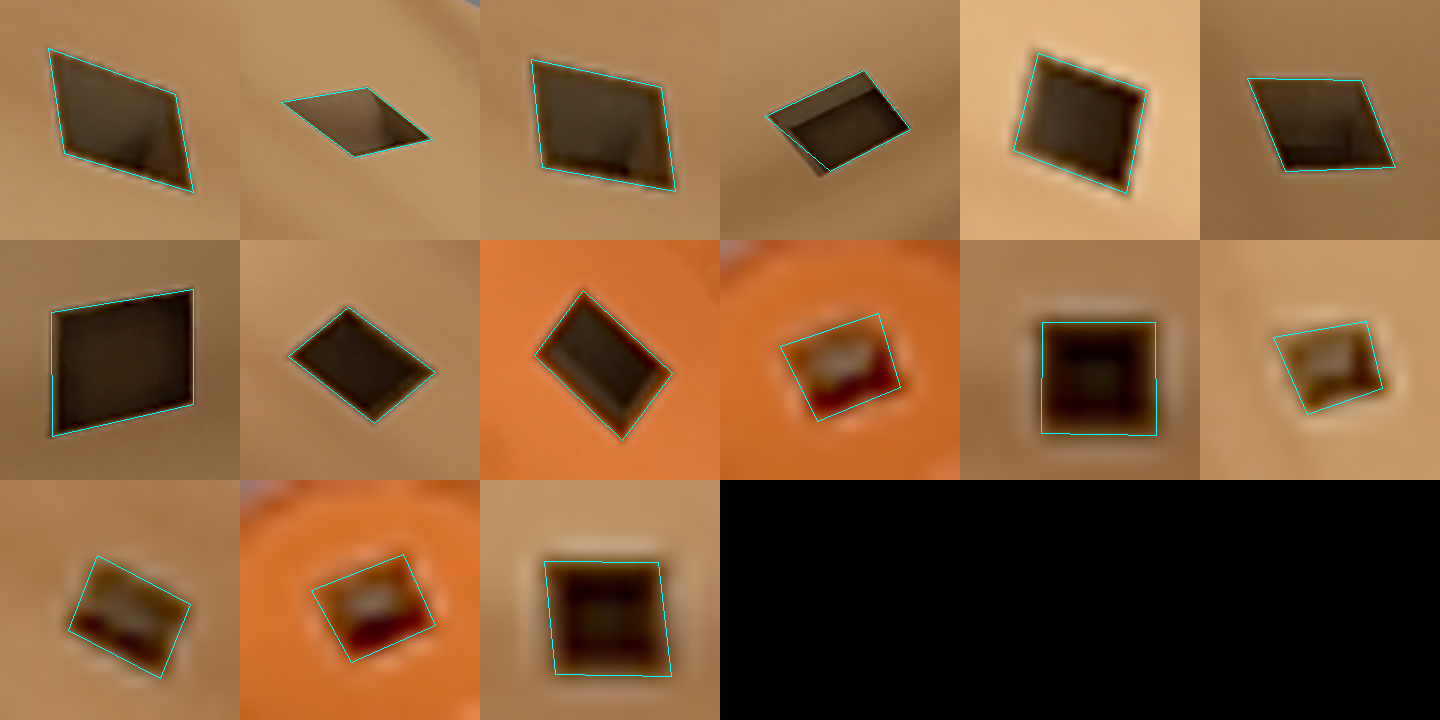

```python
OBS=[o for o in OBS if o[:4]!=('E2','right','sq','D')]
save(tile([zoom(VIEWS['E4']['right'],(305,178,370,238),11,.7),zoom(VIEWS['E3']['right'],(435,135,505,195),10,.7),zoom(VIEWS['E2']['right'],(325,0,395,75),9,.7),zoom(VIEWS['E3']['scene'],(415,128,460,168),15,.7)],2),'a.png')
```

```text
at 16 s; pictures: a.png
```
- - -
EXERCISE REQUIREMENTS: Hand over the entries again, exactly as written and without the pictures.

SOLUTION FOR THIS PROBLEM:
```python
OBS=[o for o in OBS if o[:4]!=('E2','right','sq','D')]
save(tile([zoom(VIEWS['E4']['right'],(305,178,370,238),11,.7),zoom(VIEWS['E3']['right'],(435,135,505,195),10,.7),zoom(VIEWS['E2']['right'],(325,0,395,75),9,.7),zoom(VIEWS['E3']['scene'],(415,128,460,168),15,.7)],2),'a.png')
```

```text
at 16 s; pictures: a.png
```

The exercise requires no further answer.